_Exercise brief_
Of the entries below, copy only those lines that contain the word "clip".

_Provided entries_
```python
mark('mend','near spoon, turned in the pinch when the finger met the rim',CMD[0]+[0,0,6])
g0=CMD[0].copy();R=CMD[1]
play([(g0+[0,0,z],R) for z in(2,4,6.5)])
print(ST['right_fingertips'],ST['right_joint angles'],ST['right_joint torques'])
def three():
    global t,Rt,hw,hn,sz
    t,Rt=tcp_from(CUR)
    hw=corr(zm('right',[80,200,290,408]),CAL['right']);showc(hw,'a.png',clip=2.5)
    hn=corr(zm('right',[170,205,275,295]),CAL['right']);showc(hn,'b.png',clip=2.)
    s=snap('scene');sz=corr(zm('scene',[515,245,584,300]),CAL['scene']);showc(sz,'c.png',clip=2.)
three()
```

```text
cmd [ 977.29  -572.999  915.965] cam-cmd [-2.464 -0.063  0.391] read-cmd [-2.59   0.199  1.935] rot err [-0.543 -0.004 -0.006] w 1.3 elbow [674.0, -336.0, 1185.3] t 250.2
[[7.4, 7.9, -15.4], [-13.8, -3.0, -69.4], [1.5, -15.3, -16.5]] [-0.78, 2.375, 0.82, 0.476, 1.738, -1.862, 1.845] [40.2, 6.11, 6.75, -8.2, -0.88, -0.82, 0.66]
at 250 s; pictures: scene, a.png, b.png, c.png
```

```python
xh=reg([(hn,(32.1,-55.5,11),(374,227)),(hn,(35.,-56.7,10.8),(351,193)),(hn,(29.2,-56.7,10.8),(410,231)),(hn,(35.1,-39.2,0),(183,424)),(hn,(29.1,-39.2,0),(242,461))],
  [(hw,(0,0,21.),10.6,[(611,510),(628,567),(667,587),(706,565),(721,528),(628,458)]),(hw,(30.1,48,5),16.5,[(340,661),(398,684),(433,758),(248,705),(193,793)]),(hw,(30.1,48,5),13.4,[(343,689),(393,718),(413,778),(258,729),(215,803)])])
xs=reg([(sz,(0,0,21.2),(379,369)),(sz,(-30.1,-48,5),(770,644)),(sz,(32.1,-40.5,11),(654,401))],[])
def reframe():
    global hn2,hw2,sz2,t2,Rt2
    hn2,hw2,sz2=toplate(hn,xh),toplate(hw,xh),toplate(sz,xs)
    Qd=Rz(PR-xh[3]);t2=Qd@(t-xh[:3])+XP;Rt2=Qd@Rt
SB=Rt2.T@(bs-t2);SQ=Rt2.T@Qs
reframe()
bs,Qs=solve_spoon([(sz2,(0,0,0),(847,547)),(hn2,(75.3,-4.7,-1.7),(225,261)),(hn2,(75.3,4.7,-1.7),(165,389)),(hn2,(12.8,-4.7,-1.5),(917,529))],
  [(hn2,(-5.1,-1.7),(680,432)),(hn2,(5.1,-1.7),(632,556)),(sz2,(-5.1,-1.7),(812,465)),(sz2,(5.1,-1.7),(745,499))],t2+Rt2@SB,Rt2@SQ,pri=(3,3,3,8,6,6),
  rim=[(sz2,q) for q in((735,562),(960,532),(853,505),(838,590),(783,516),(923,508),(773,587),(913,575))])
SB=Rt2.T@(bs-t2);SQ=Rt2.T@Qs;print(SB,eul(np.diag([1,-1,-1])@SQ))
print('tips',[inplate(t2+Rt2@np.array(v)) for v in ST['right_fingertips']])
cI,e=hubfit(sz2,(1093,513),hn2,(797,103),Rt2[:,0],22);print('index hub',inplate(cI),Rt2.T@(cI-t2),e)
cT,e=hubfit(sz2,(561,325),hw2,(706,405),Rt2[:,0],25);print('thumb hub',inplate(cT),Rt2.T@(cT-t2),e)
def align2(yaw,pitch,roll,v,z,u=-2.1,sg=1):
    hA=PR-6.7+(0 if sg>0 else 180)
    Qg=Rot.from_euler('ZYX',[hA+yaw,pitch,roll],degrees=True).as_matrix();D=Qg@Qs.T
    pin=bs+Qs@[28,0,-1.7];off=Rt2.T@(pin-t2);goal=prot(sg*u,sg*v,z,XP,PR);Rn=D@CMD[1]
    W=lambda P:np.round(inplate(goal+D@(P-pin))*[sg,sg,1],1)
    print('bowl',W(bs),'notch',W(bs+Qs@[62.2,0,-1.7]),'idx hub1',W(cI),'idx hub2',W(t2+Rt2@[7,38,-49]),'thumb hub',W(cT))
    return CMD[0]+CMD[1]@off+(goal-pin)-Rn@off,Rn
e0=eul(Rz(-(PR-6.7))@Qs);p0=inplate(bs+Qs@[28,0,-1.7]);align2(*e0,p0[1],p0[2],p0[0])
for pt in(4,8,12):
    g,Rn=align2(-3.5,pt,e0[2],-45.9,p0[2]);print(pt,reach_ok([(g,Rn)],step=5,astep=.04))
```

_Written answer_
    hw=corr(zm('right',[80,200,290,408]),CAL['right']);showc(hw,'a.png',clip=2.5)
    hn=corr(zm('right',[170,205,275,295]),CAL['right']);showc(hn,'b.png',clip=2.)
    s=snap('scene');sz=corr(zm('scene',[515,245,584,300]),CAL['scene']);showc(sz,'c.png',clip=2.)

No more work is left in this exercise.